CF4-plasma-induced fluorine passivation effects on poly-Si TFTs with high-κ Pr2O3 gate dielectric

High-performance polycrystalline silicon thin-film transistors (poly-Si TFTs) integrating high-kappa Pr2O3 gate dielectric and fluorine-passivated poly-Si film are demonstrated. High gate capacitance density and thin equivalent-oxide thickness provided by the high-kappa Pr2O3 gate dielectric have the advantage of increasing the driving current capability of the TFT device, but an undesirable off-state leakage current could be introduced from the high electric field near the drain side.

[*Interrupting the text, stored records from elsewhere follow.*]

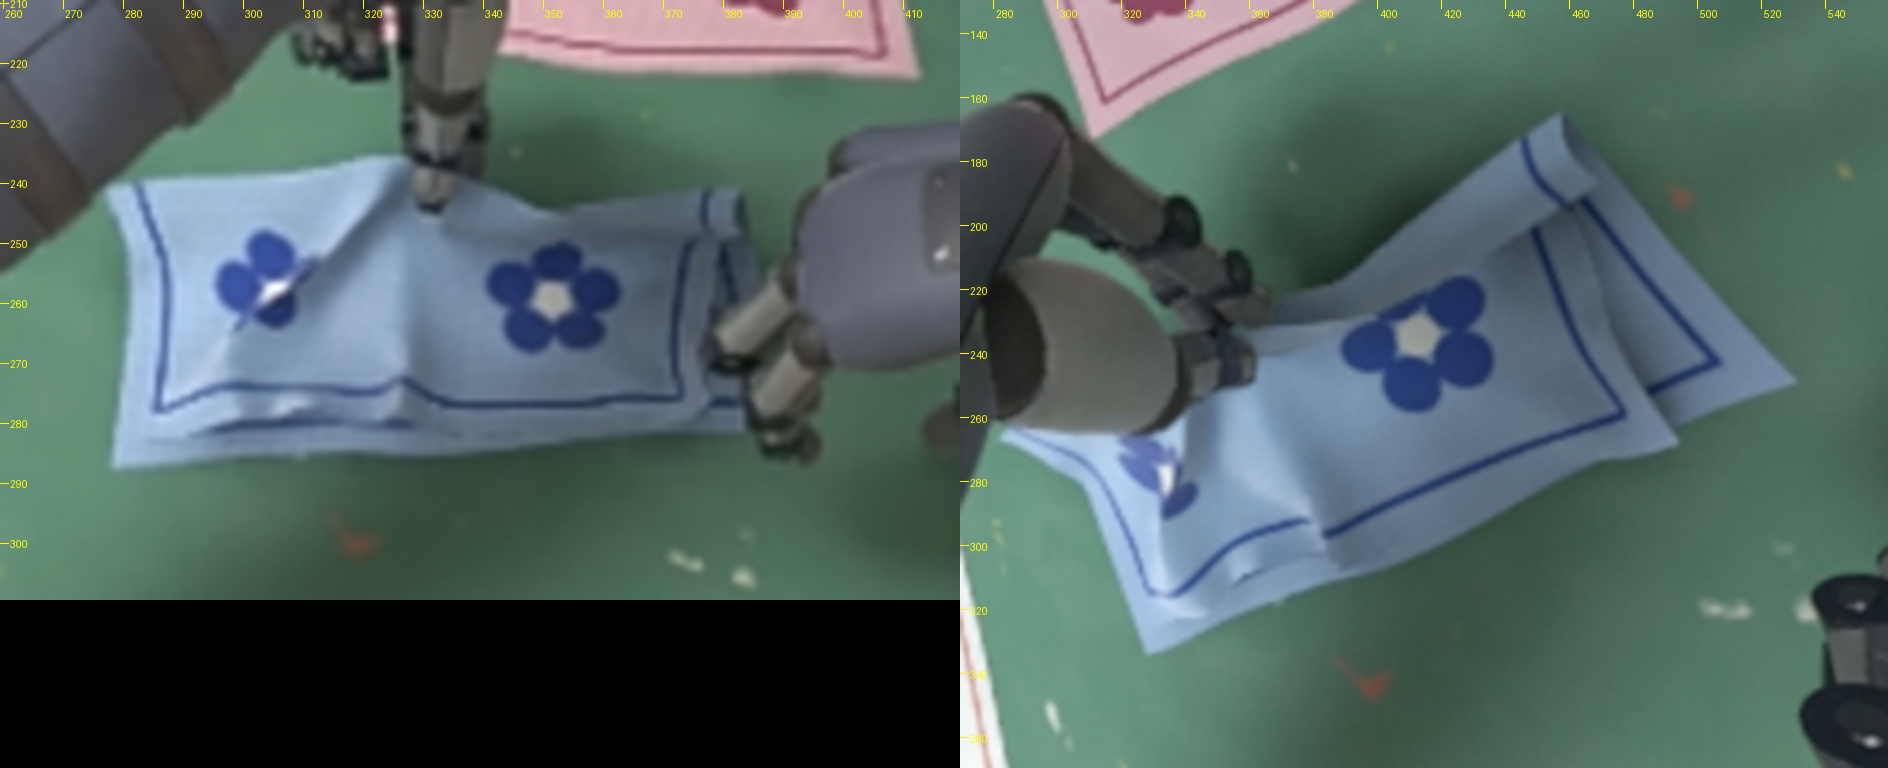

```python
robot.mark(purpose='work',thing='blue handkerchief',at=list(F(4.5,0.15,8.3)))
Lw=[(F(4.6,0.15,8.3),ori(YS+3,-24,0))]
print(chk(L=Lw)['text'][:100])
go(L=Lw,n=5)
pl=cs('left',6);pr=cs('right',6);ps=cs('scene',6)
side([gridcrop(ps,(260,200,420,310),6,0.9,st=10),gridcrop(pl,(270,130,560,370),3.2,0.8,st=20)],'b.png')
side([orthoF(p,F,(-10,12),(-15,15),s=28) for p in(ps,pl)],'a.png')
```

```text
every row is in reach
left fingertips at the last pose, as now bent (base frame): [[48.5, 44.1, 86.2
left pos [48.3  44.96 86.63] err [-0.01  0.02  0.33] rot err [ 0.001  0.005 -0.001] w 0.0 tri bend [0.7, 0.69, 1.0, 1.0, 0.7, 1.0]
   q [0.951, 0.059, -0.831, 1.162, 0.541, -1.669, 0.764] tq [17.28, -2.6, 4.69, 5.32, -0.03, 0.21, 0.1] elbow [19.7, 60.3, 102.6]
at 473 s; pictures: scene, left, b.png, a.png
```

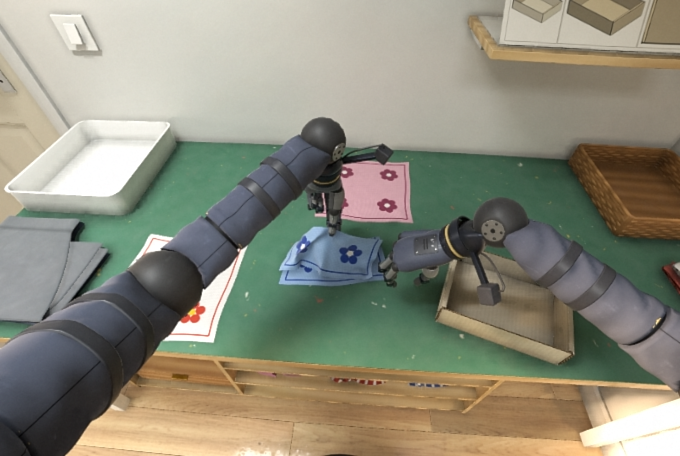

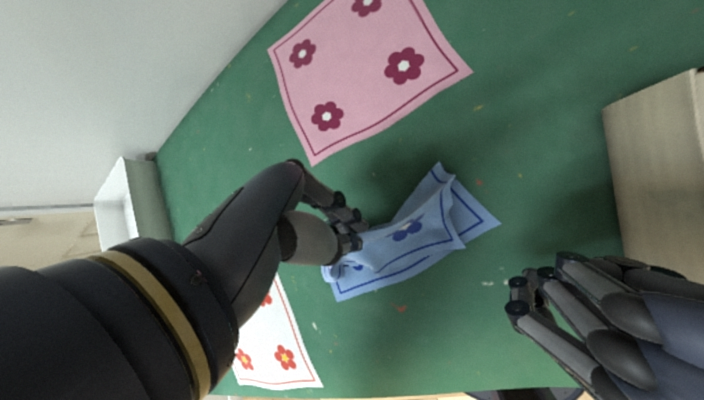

Introducing fluorine atoms into poly-Si films by employing a low-temperature CF4 plasma treatment can effectively passivate the trap states. With 10 W CF4 plasma treatment on poly-Si film, the electrical characteristics of poly-Si Pr2O3 TFTs can be significantly improved, including a steeper subthreshold swing, smaller threshold voltage, higher field-effect mobility, and better on/off current ratio compared with that without CF4 plasma treatment. The maximum off-state leakage current of the fluorine-passivated TFT is more than one order of magnitude lower than that of the control TFT. Furthermore, the incorporation of fluorine atoms by CF4 plasma treatment also improves the reliability of poly-Si Pr2O3 TFTs against hot carrier stressing, which is due to the formation of stronger Si-F bonds in place of weak Si-H bonds in the poly-Si channel and at the Pr2O3 gate dielectric/poly-Si interface. Therefore, high-performance and high-reliability poly-Si TFTs with Pr2O3 gate dielectric and CF4 plasma treatment on poly-Si film are suitable for active-matrix liquid crystal display application. (c) 2007 The Electrochemical Society.